Er staan twee lezingen op stapel. Als voorbereiding op Blühms lezing bezoek ik nog snel het Groninger Museum. Prachtig gebouw. Prachtige collectie. Prachtige exposities. Maar wel een geslachtsdeelloze ijsbeer op het bordes. Na de Ploegzaal vraag ik aan drie medewerkers waar het werk van de huidige Ploegleden hangt. Ze weten het niet. Nog even gekeken achter de
schermen, maar ook daar niets. Niet alleen ontbreekt nieuw Ploegwerk, ook een verwijzing naar de club ontbreekt. Ik fantaseer over een vergelijking. Iemand schrijft een boek over het in 1900 opgerichte Ajax. Maar omdat de kwaliteit de laatste halve eeuw in de ogen van de auteur (een voetbalprofessor nog wel) ondermaats is, wordt de laatste 62 jaar van de club botweg overgeslagen.

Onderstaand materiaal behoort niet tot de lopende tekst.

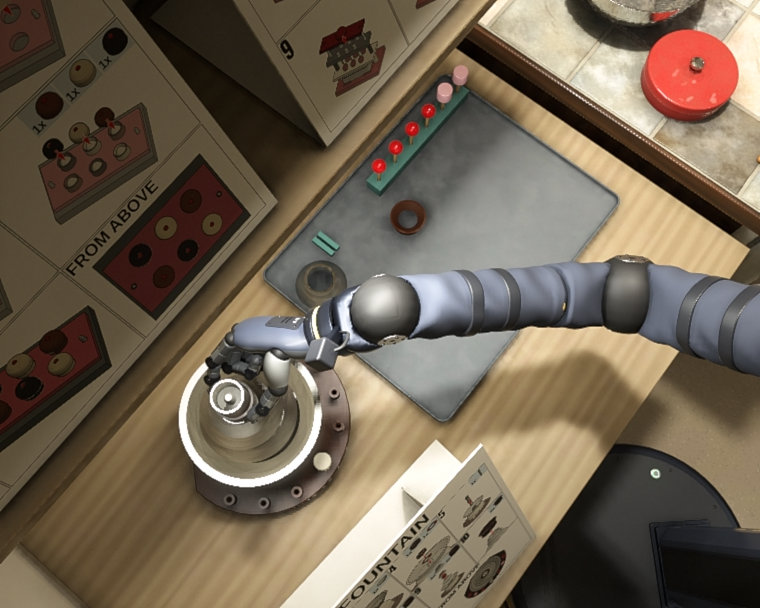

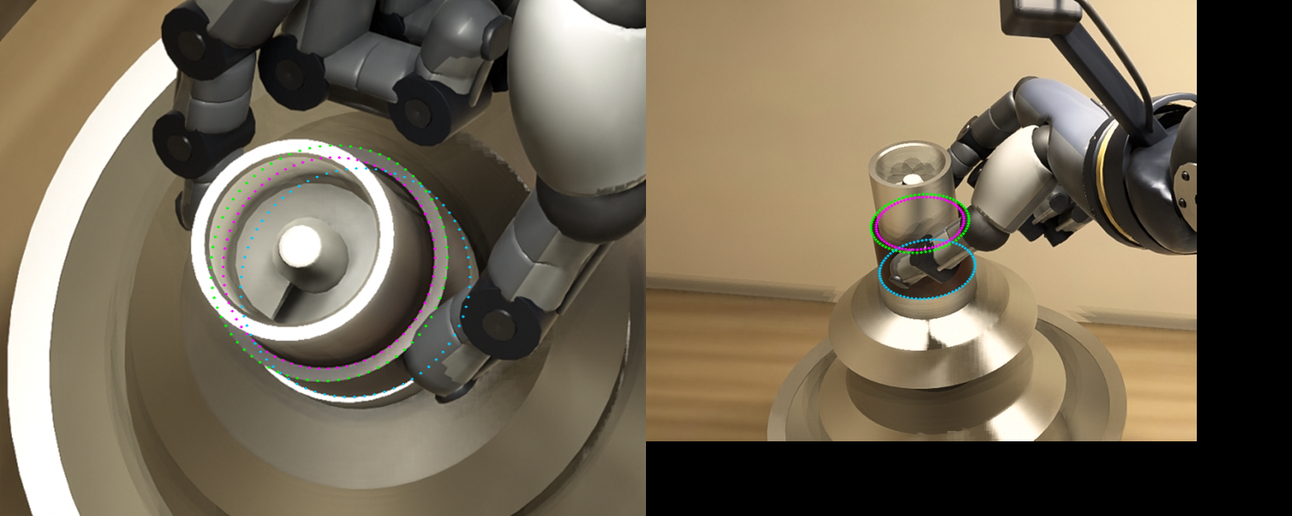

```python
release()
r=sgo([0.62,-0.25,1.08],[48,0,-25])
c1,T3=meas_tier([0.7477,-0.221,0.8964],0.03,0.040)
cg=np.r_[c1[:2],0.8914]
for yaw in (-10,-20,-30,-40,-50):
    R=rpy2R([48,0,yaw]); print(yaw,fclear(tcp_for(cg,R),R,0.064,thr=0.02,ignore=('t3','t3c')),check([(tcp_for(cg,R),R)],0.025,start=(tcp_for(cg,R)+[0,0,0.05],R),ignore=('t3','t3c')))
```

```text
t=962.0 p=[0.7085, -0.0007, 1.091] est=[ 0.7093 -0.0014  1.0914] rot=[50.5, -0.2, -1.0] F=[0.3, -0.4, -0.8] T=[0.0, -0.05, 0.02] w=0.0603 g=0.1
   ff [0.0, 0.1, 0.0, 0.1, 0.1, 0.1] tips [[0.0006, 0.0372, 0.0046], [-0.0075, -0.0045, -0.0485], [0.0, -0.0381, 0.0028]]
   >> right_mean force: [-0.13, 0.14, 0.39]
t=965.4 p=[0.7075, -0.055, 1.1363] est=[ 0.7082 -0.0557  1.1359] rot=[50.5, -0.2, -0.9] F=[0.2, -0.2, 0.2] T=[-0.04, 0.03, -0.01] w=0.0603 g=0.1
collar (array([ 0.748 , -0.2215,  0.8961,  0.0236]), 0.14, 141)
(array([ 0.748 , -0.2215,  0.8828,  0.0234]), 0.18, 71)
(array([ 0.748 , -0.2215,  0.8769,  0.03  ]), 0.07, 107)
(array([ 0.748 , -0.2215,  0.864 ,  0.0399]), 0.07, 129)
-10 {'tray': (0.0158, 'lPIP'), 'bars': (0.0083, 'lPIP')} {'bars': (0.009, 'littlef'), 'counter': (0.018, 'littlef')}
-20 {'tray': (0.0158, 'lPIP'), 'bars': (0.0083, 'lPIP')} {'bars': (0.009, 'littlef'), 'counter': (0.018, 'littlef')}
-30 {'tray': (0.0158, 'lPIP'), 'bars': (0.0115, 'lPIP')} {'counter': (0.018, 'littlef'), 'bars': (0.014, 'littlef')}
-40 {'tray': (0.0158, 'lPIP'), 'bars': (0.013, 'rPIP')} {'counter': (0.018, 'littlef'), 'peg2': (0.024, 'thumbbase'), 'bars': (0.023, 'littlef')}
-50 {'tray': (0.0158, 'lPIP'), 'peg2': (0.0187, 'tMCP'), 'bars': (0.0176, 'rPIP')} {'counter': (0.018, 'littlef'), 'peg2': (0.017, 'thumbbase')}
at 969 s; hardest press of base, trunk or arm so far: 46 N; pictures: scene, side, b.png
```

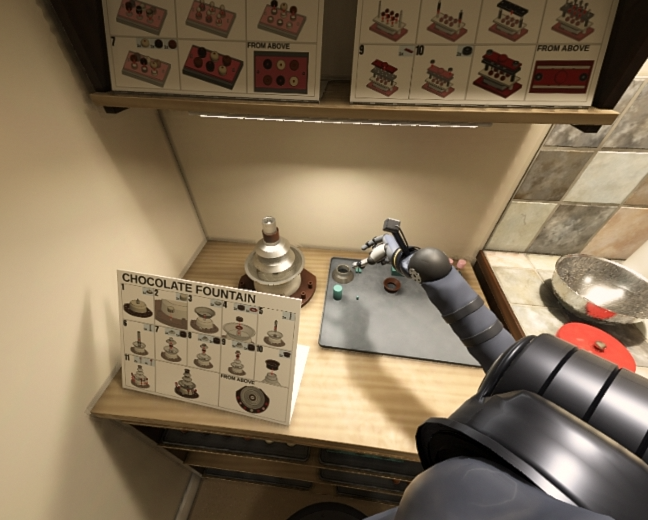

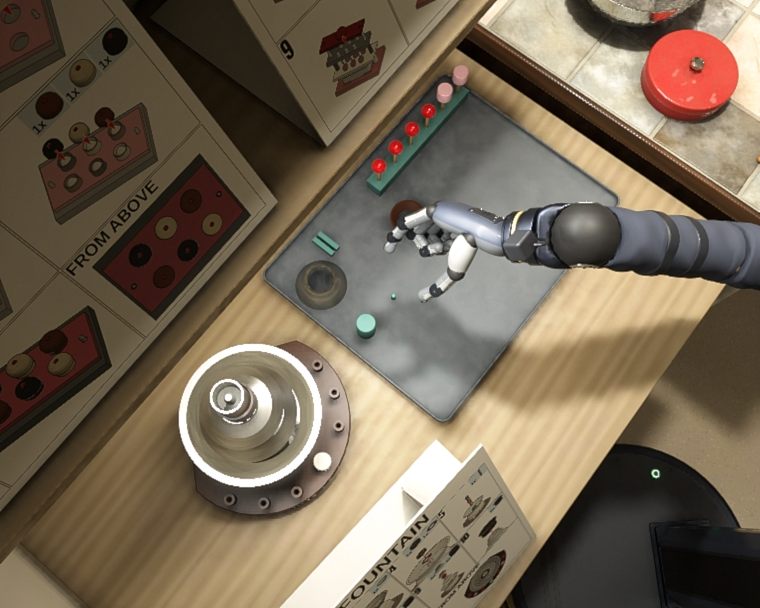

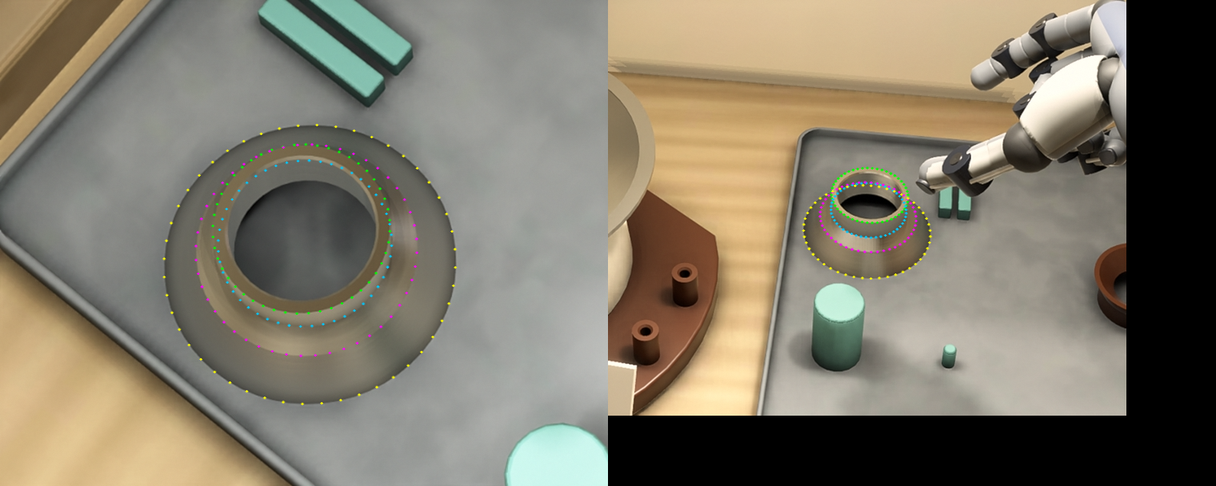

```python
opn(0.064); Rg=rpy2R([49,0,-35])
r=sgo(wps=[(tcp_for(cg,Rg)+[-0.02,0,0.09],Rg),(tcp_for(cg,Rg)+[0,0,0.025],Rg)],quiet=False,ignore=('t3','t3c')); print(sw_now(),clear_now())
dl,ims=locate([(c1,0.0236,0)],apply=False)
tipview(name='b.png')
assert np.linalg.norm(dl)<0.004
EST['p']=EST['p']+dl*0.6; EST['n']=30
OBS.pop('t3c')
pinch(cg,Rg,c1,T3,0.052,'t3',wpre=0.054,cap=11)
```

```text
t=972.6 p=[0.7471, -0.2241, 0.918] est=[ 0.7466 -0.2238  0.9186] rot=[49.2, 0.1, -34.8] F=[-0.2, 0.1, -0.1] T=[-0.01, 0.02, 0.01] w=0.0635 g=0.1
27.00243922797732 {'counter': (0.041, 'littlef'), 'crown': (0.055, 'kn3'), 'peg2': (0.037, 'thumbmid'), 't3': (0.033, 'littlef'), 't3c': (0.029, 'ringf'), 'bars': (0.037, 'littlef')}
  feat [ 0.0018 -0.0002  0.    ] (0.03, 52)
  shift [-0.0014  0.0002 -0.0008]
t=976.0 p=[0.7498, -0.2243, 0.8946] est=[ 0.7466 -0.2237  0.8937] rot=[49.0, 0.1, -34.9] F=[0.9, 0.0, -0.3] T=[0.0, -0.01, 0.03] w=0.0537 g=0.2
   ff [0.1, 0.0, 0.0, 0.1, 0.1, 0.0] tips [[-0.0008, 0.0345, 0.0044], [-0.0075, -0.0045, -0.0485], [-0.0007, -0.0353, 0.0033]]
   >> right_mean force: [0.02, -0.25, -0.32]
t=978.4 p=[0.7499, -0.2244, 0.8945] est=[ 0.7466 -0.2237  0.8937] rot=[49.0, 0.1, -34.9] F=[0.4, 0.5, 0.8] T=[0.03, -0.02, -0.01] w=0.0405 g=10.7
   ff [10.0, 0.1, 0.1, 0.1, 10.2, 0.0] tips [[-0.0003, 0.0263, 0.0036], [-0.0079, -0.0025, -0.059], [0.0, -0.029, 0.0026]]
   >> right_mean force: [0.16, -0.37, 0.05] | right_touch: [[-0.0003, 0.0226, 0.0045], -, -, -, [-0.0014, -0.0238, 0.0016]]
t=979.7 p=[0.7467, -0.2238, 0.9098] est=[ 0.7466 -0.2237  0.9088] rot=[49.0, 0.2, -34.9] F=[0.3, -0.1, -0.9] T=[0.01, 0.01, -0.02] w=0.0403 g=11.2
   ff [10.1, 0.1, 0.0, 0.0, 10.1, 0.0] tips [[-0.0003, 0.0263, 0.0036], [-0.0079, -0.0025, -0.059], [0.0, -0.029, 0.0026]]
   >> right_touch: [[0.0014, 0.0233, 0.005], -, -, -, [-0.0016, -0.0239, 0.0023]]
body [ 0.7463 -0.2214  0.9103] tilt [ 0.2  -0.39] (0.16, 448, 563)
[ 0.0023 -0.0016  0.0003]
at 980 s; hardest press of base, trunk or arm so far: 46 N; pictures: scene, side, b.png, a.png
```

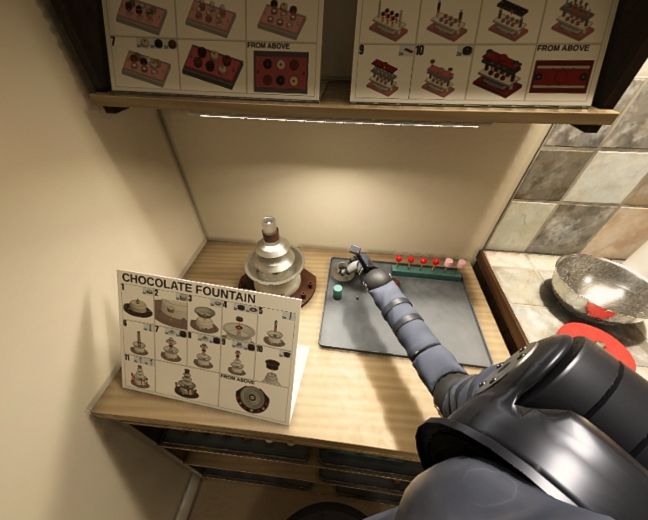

De Nieuwe kerk. Brokken (1949), een statige, statische man met nog een vouw in de pantalon, vertelt over zijn nieuwe boek ‘De Ontdekking van Holland’. Hij lijkt vastgeplakt aan het katheder. Blühm (1959) (door de inleiders Bloem genoemd) doet alsof hij een college geeft. Via een headset spreekt hij van links naar rechts wandelend, het publiek, kwinkslagen uitdelend, toe. Over de volgorde van beide sprekers is nagedacht. Bij Brokken volstaat luisteren; bij Blühm, gevat en geestig, die uiterst interessante vragen stelt, moet je ook nog wat nadenken.
Brokken verhaalt van de meer dan 1.600 kunstenaars die ooit Volendam aandeden. Hij spreekt met trots over het grote aantal. Brokken verheerlijkt de door de kunstenaars aanbeden elementen licht, zee, landschap, zeilen, haven en vissers. Vooral het befaamde licht zou, aldus Brokken, de kunstenaars inspireren. Critici van deze opvatting, zoals Midas Dekkers, die de lichtfascinatie wat relativeert, worden met een schamper lachje aangehaald.
Blühm is een echte, door Narcissus geraakte, docent. Hij weet het publiek te prikkelen. Plaatjes van omgekeerde – don’t try this at home – schilderijen, en die dan vergelijken met andere omgedraaide werken, bieden interessante, onvermoede, misschien vergezochte inzichten. Verwachtte de gemiddelde bezoeker een verhaal over de landschappen van de Ploeg te krijgen, Blühm betoont zich een wereldburger en trakteert de goegemeente op een landschapsreis door de wereld, nou ja, Europa en de VS, om daarna godzijdank wel in Groningen terug te keren. We zien een interessant landschap van Alida Pott, één van de weinige vrouwen in de Ploeggelederen, aldus Blühm. Een van de weinige? Nou ja, als je gemakshalve voorbij gaat aan de laatste halve eeuw Ploegers met de (landschappen schilderende) vrouwen Benniks, De Groot, Velthoen, Alkema, Cornelius, Van der Wal, Van der Woude, Buigel Boering, Klaveringa (en meer) wel natuurlijk. Blühm slaat gemakshalve de Ploeg na 1975 over.
Terwijl mijn billen, pisbuis en prostaat de harde kerkbanken vervloeken overweeg ik wat de Volendamse gemeenschap had gezegd als Brokken de helft van de 1600 kunstenaars had verzwegen, ontkend, genegeerd, gedeletet, zoals Blühm met de helft van de Ploeg doet.